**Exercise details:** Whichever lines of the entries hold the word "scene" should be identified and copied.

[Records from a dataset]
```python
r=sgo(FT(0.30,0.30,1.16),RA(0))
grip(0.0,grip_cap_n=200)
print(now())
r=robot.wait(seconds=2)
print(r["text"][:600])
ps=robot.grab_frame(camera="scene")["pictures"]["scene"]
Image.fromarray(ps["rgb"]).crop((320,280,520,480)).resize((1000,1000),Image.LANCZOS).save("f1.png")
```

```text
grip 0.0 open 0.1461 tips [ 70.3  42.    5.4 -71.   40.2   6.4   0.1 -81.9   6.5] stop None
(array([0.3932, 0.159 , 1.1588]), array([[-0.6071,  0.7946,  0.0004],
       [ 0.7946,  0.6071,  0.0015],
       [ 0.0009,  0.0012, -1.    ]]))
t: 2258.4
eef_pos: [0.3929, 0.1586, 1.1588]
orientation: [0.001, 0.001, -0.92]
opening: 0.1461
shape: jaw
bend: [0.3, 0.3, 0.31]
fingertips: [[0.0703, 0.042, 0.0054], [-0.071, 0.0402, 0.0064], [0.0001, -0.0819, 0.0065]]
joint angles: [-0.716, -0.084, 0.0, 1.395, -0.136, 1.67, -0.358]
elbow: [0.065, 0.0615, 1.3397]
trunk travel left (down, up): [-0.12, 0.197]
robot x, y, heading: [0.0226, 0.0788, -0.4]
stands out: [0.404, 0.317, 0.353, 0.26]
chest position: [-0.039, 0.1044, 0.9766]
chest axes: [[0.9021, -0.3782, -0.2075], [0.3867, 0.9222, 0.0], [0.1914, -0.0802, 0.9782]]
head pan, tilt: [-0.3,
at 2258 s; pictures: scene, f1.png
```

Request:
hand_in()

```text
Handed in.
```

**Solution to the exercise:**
ps=robot.grab_frame(camera="scene")["pictures"]["scene"]
at 2258 s; pictures: scene, f1.png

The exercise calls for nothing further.